1) The problem was caused by someone else.
2) It can be fixed.
3) Oh, did you want me to say how?

Cain, the evening’s big escapee, was also its master of meaningless answers. He dodged a question on whether the United States should bail out Italy until he was finally pushed toward a “no” answer. “There’s not a lot that the United States can directly do for Italy right now,” he said, “because they have—they’re really way beyond the point of return that we—we as the United States can save them.” He would expand on that philosophy: “You don’t start solving a problem right in the middle of it.”

This was Cain being Cain, but it was a popular sort of answer. Newt Gingrich, who has re-won his reputation as the candidate of ideas by speaking clearly and saying nonsensical things (like “firing” Ben Bernanke, who has his job until his term is up), rejected the premise of most questions. He preferred to build a little diorama in which conservative ideas would have been tried first, and obviously worked. Tax cuts work because there were “lower taxes” during his speakership. (Taxes were actually higher then than they are now.) There is no war between the 1 percent and 99 percent, because, once upon a time “Bill Gates drops out of college to found Microsoft.” (Gates was the prep-schooled son of wealthy parents.) Gingrich’s points didn’t actually hold up, but he enunciated them, and he stayed close to laissez faire doctrine. He survived.

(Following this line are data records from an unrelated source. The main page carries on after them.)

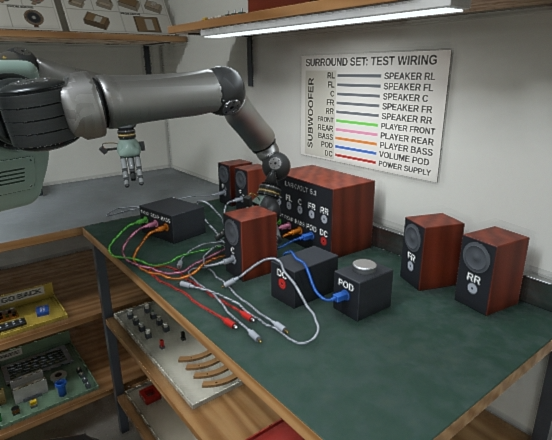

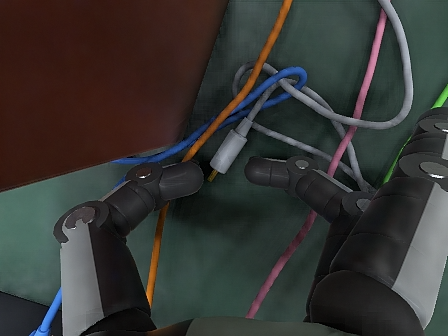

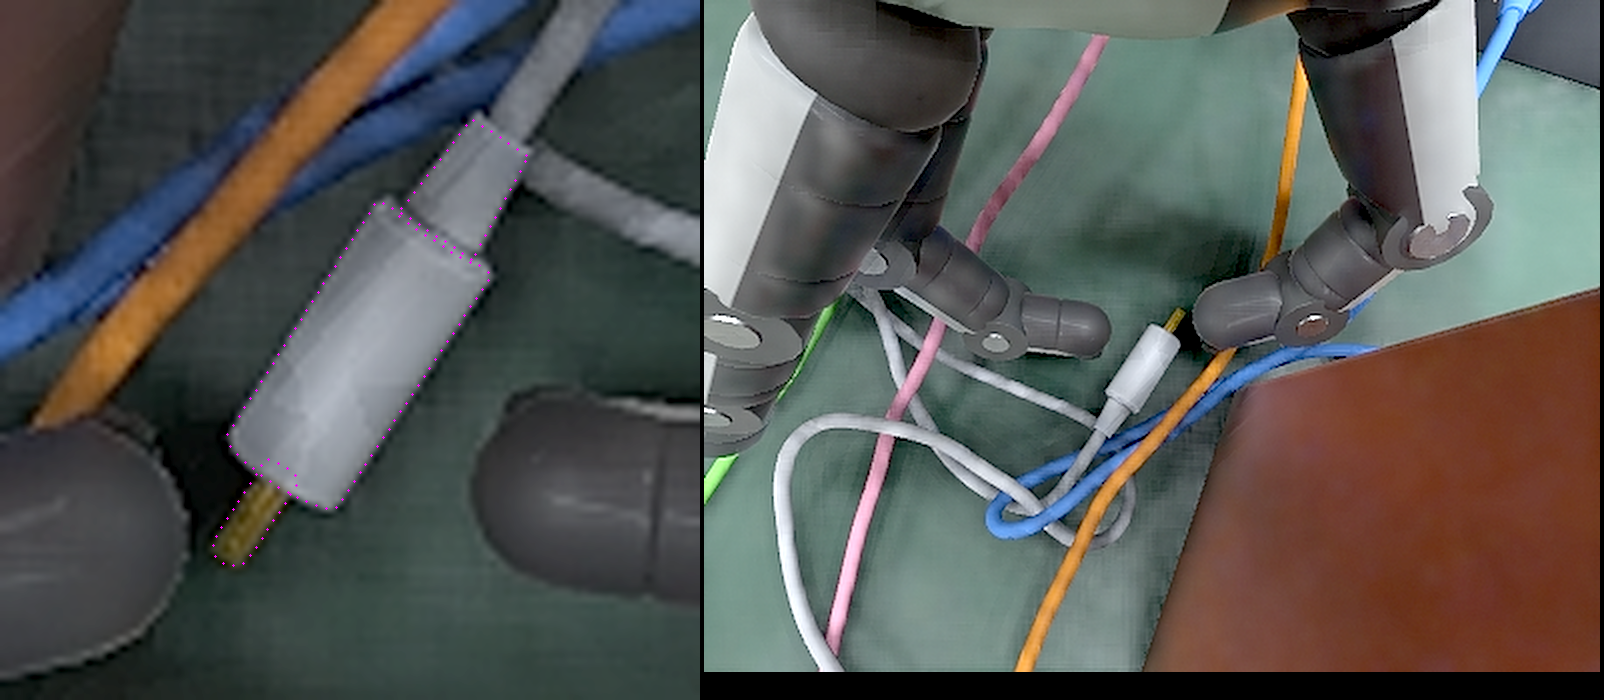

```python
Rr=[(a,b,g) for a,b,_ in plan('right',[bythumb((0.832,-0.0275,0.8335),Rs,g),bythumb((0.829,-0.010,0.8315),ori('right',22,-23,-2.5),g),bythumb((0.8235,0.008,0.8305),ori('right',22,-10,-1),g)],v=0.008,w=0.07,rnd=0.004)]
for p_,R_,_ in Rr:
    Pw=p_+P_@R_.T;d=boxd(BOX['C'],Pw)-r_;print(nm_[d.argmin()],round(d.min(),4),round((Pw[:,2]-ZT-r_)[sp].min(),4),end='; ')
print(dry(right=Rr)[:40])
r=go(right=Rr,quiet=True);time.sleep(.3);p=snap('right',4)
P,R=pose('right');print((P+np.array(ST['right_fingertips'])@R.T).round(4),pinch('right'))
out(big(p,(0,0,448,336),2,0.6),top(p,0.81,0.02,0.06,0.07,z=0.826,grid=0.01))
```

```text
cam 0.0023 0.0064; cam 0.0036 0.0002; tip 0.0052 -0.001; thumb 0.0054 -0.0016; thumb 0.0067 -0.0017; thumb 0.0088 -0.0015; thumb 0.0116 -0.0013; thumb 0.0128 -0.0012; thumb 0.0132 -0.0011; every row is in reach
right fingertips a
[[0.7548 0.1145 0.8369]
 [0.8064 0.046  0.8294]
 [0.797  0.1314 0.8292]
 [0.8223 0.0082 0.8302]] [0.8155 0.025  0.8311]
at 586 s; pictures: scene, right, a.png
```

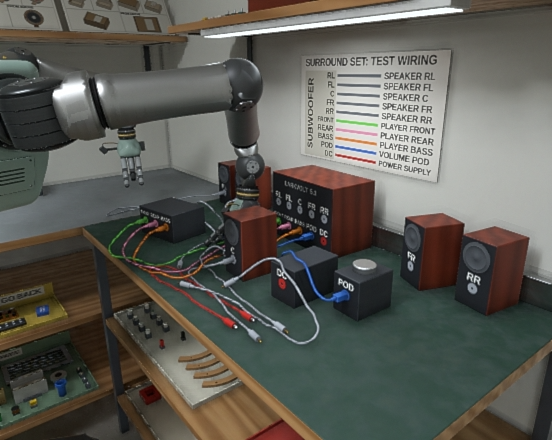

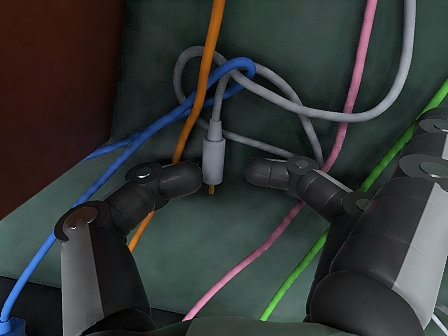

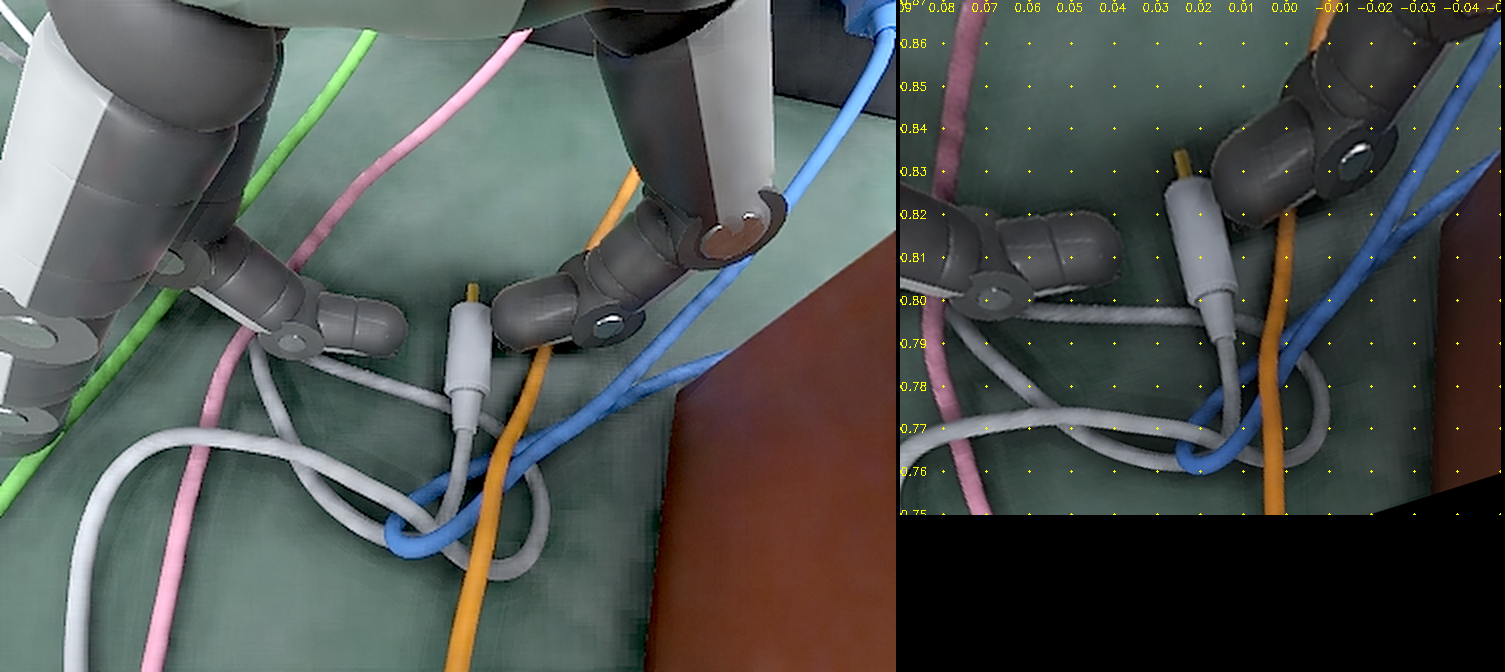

Romney survived for the same reason. As he’s done in the last few debates, he positioned himself just far enough from the rest of the field to avoid adopting some heartless policy for the general election. He would save Medicare, because it’s a program “for the poor.” He wouldn’t flatten taxes, because the middle class has been “hurt the most.” Lots there for conservatives to dislike, but Romney cut the damage by endorsing their views of why America was in decline. The solution to the crisis was doing “the opposite” of Barack Obama.

“The reason we have the housing crises we have is that the federal government played too heavy a role in our markets,” he said. “The federal government came in with Fannie Mae and Freddie Mac, and Barney Frank and Chris Dodd told banks they had to give loans to people who couldn’t afford to pay them back.”

That was his pocket history of the financial crisis—caused by liberals, maybe sort of fixable. But he didn’t slip up when he said it. As the anti-Romney faction of the party buries another would-be-hero, that’s how the Massachusetts heretic survives.